I doubt the bill’s drafters meant to include chat or Tor as BITS providers. The definition can probably be rewritten to exclude cases like these.

A more interesting question is whether they meant to include open access points. It’s hard to justify applying heavyweight regulation to the individuals or small businesses who run access points. And it seems likely that many would ignore the regulations anyway, just as most consumers seem ignore the existing rules that require an FCC license to use the neighborhood-range walkie-talkies sold at Wal-Mart.

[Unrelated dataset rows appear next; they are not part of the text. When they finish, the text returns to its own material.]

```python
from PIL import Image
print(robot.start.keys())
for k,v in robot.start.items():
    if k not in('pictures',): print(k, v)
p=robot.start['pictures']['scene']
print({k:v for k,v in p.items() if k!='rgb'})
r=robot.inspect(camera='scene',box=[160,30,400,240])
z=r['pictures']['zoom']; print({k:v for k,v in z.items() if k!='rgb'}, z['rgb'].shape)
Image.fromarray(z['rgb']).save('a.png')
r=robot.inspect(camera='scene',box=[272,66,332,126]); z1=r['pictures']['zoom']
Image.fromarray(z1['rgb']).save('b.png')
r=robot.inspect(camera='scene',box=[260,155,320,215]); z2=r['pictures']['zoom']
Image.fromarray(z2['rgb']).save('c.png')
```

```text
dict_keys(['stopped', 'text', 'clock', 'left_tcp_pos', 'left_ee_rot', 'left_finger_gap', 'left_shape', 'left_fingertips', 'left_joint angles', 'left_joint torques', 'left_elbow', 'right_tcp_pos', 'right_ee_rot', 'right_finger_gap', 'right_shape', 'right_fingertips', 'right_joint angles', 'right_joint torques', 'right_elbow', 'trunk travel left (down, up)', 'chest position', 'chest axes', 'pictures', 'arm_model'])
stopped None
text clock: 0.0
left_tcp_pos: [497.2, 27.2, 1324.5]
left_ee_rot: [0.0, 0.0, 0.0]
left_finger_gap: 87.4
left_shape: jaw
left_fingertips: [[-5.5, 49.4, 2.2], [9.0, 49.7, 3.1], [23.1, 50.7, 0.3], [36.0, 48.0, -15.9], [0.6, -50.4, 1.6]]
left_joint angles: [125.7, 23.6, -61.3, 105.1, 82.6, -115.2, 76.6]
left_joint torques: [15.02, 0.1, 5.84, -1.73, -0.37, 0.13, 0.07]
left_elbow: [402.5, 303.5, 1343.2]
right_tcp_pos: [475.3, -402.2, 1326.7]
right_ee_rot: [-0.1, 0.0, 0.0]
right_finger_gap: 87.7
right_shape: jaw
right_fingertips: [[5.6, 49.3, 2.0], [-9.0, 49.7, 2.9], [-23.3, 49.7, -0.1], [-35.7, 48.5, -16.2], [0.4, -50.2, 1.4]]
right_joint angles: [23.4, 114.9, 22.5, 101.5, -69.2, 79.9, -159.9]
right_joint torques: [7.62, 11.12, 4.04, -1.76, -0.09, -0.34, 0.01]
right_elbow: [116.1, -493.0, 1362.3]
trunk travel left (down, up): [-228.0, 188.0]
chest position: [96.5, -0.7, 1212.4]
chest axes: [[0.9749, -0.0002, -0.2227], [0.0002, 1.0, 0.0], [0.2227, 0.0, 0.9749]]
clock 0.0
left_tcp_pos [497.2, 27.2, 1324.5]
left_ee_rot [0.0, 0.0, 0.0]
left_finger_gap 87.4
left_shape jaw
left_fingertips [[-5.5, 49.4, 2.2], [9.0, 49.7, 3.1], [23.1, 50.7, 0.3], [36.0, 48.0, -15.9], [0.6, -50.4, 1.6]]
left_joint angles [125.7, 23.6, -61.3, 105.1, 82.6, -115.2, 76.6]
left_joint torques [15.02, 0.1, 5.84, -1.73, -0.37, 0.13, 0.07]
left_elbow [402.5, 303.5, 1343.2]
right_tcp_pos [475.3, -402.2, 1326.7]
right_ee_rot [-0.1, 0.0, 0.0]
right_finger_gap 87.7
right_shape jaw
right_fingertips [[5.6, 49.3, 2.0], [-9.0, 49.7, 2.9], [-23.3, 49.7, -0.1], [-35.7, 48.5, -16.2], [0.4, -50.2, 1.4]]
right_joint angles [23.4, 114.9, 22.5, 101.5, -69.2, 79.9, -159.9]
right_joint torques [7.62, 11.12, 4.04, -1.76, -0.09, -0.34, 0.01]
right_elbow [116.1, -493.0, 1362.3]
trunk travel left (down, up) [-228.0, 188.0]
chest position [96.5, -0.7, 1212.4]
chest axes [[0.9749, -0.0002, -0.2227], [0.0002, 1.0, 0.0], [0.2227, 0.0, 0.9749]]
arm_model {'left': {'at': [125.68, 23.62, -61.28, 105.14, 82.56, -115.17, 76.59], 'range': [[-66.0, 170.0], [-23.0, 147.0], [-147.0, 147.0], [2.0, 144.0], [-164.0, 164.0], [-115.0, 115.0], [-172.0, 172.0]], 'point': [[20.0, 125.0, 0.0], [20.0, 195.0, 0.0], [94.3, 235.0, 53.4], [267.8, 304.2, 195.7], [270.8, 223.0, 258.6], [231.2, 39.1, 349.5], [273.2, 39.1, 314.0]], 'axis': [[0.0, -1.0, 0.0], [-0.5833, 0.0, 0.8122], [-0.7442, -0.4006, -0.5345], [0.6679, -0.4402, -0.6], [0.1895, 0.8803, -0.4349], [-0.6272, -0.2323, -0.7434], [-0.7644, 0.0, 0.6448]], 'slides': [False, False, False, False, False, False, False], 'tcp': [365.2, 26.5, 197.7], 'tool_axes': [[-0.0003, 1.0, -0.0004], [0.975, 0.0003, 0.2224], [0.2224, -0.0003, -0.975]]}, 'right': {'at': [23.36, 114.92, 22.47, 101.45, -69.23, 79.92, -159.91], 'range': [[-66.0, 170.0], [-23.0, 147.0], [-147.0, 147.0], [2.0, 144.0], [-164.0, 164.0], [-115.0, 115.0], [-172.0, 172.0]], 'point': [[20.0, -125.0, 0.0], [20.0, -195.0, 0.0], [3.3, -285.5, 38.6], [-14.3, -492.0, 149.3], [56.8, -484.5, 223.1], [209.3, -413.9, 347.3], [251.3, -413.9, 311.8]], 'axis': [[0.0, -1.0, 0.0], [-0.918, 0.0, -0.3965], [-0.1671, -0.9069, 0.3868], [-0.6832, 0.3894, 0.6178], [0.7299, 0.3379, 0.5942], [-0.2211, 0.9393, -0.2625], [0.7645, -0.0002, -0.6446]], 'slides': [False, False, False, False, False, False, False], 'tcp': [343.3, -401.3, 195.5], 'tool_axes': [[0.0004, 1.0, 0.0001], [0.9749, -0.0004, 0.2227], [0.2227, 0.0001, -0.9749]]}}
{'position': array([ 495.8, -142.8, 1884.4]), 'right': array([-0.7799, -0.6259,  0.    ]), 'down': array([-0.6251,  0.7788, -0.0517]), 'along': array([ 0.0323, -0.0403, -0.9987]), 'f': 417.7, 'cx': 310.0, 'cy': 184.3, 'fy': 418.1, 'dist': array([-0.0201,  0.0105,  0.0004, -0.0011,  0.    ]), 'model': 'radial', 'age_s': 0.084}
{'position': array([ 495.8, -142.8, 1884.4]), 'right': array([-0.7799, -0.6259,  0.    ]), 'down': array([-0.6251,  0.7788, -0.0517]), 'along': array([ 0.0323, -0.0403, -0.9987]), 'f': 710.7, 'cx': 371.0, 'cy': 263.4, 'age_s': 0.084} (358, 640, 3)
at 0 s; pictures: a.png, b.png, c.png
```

The root of the problem is the assumption that Internet connectivity will be provided only by large institutions that can amortize regulatory compliance costs over a large subscriber base. If this bill passes, that will be a self-fulfilling prophecy – only large institutions will be able to offer Internet service.

Comments

  1. Cypherpunk,

    If I recall correctly, Tor makes stream connections as you describe, but then layers a packet-based protocol on top of the streams. I think that qualifies Tor as a BITS, since the bill’s definition doesn’t say that the packet-based protocol has to be at the bottom of the protocol stack. (If it did, it might exclude some ordinary ISPs.)

  2. It’s strange that the definition is based on the use of packets (“packets, frames, cells, or other data units”). Presumably a stream based service is therefore exempt. I’m not sure of the details (embarrassing, because I’m using it for this comment) but isn’t Tor stream based? I thought it set up a stream and then everything went through it, forward and back.

  3. Alexander Wehr says

    what about IPTV and IP telephony…

    how do those differ if theyre all carried over the internet, and how does one regulate those differently from the thoroughfares theyre superimposed upon.

  4. [TinFoilHat]
    Perhaps the real intent is to ban Tor and open wireless points.
    [/TinFoilHet]

  5. I haven’t read the draft bill itself yet, but based on the portion that Ed extracts above it seems odd to me that there’s no specific reference to “broadband” in the definition of a “broadband Internet transmission service.”

    Here’s another preposterous interpretation of this bill. Amateur (ham) radio operators use a modified version of the X.25 link layer protocol known as AX.25 for a variety of short-haul digital communications (the typical speed of which is 1200 bps, which hardly qualifies as broadband.) Are hams operating a BITS, and, if so, will we be subject to the new rules, including provisions like the “must carry” requirement? Oops, wait a minute — under Part 97, which regulates the Amateur Radio Service, hams are forbidden from carrying any traffic of a commercial in their communications. Hmmm. What to do, what to do!

    It’s high time that some segment of the federal government assumed responsibility for producing neutral technical assessments of bills like this rather than allowing our Congress critters, who obviously haven’t a clue, to let industry lobbyists write bills like this for them.

  6. I wouldn’t be at all surprised if some of these definitions had been crafted by lobbyists for the usual suspects, with the expectation that they would become barriers either to entry or to continued operation for smaller players — and especially the niche and noncommercial folks. (I know that some small ISPs had noticeable problems with the costs of complying with the old Universal Service tax rules, ditto.) Then again, CALEA’s drafts originally applied to local-area networks, so it could just be bad drafting.

    Since essentially all of these small players have large upstream providers who can watch their traffic characteristics, it’s unlikely that they’ll be able to simply ignore the regs if any significant effort is put into identifying unregistered “ISPs”. (Meanwhile, it’s quite possible that the definition could be read to exclude anyone who only provides large-scale interconnections and doesn’t service leaf nodes.)

    There’s another possible outcome for the bill that might be even more welcome to the mega-ISP’s, namely that the consumer-protection rules would be weakened or dropped because there are members of the “ISP” class for whom they would be too onerous.